Nobody can afford that approach in the long run, especially not in recessionary times. Our message is that every business can create new value from data they already have, and if that data is valuable, the business case to collect, store and process more writes itself. In short, the most effective AI strategy is the one that gets you building fastest, to learn what is valuable, discard what is not, and iterate.

We are soon to enter 2023, according to you, what will be the biggest data science trends in 2023?

I’m excited how much the tone of discussion with customers has changed, about the need to get more people involved in AI initiatives. Even 18 months ago when I joined Dataiku, the idea that there is a huge untapped data work force out there in every organisation, who can really benefit from access to new techniques and possibilities, was still a bit radical. I think economic conditions are forcing every body to find tomorrow’s data & AI champions within their own ranks, and invest in making that happen, not just the underlying technology like Dataiku but the training, support, and reward that motivates people to upskill on the job.

As you are a data geek, what is your favourite “Data” quote? Or do you have your own quote?

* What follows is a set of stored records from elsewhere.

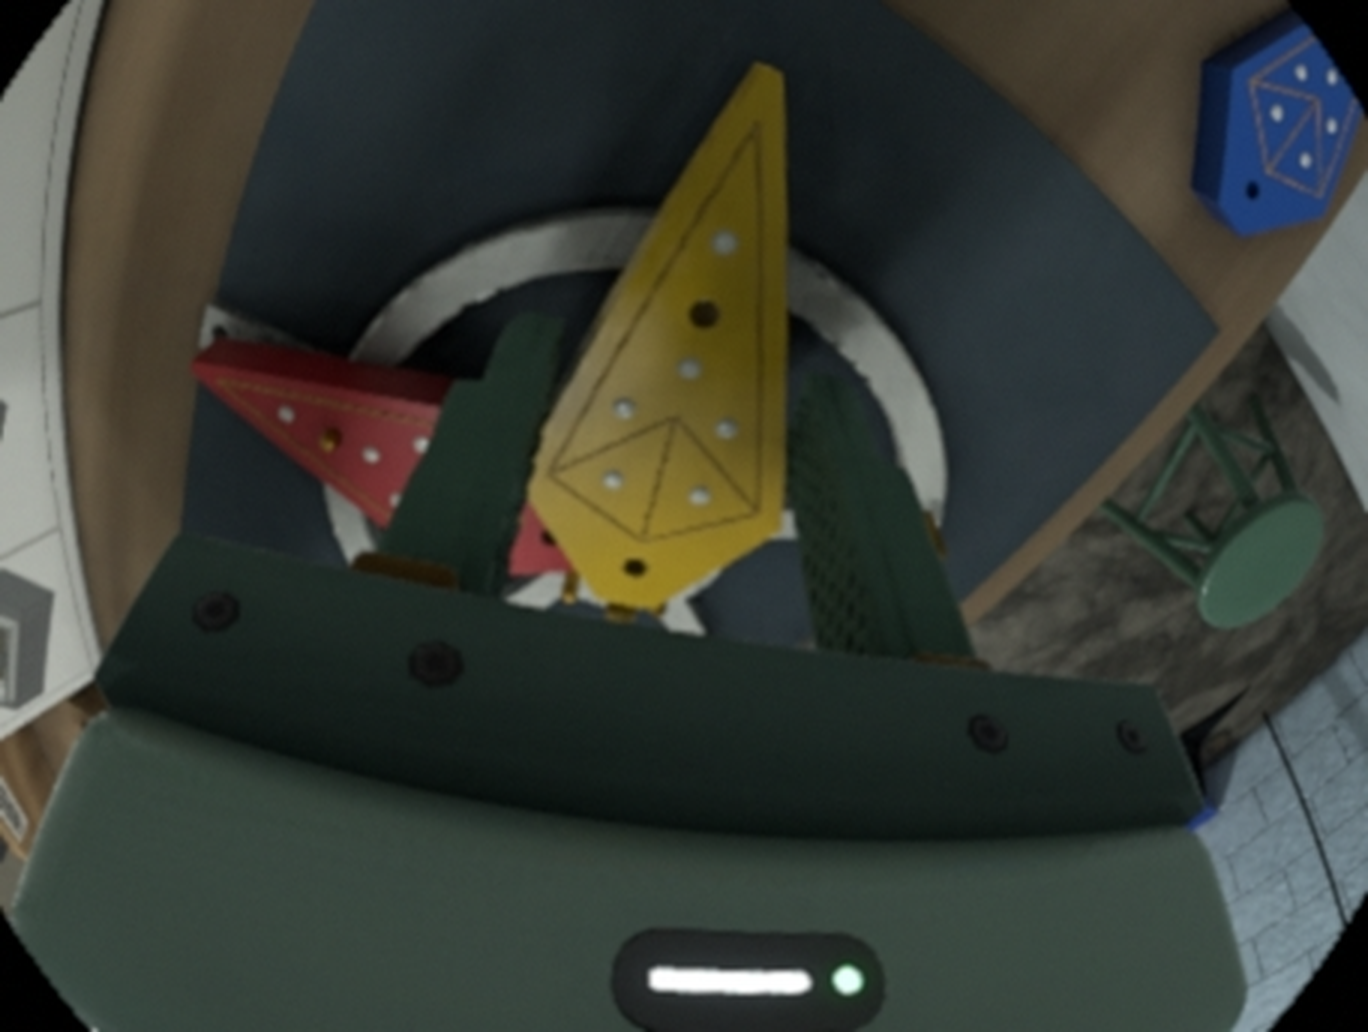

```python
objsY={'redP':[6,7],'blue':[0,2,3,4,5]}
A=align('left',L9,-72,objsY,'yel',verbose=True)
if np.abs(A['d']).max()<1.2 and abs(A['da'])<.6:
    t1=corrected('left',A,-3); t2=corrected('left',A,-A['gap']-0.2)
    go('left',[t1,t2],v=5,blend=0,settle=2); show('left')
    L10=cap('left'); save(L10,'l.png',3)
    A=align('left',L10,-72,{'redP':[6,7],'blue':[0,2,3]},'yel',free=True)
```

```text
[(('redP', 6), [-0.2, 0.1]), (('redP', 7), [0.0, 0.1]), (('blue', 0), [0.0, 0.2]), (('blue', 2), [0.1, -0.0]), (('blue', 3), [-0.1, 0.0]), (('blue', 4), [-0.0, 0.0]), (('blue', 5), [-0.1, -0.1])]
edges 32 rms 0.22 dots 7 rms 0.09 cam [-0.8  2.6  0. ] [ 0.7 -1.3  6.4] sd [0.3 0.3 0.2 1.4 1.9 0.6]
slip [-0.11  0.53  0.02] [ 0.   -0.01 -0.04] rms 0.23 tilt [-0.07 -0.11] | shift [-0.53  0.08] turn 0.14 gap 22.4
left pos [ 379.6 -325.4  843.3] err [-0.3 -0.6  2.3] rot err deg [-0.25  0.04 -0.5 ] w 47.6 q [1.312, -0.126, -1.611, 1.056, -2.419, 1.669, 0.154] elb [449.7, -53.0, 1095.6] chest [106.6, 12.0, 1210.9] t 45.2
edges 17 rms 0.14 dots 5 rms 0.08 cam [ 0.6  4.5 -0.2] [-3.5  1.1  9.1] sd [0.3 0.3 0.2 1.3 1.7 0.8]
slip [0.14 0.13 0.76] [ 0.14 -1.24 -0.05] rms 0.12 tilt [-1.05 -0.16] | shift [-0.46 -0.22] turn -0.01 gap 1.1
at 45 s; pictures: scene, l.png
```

Now you’ve given me permission to quote myself, how could I resist? Back in 2018, long before working here, I was interviewed for a Dataiku film called “Data Science Pioneers”. In it I coined the phrase “things that happen 35% of the time, happen ALL the time”. I was responding to the question: why did nobody predict Trump’s victory in 2016? In fact, the models that got closest gave him about a 35% probability of winning, which is hard for us to interpret for an event with only one winner. But we see similar predictions often (weather, markets) and so should not be surprised when roughly 35% of the time, those things come true!

What would you like to advise all the data geeks out there who wish to have a career in data science? 

Build, build, build. When I was hiring data scientists and data analyst in my previous role, it was so hard to find people who could actually demonstrate what they had built. Some blamed it on working in a confidential setting, so they could not share what they had built. To those candidates, I recommended they take a question they care about (any question), gather some appropriate data, and build something that gives any kind of defensible answer. When you are applying to roles, simply having something you built, which you can show and explain who and why you built it, immediately makes you stand out.

Thanks, Shaun! 

Shaun McGirr is a data leader with experience across official statistics, academia, consulting, and data science in a large automotive services company. He recently achieved minor stardom in a documentary Data Science Pioneers, coining the phrase “things that happen 35% of the time, happen ALL the time” to explain why quite likely outcomes are often dismissed out of hand. Shaun believes the toughest part of doing data well is finding the right questions and ensuring the answers will actually push a lever to change the world, a theme developed further in his podcast Half Stack Data Science. At Dataiku, he helps customers and colleagues identify and articulate the value of putting data science in the hands of everyone.

Dataiku is the platform for Everyday AI, systemizing the use of data for exceptional business results. By making the use of data and AI an everyday behavior, Dataiku unlocks the creativity within individual employees to power collective success at companies of all sizes and across all industries.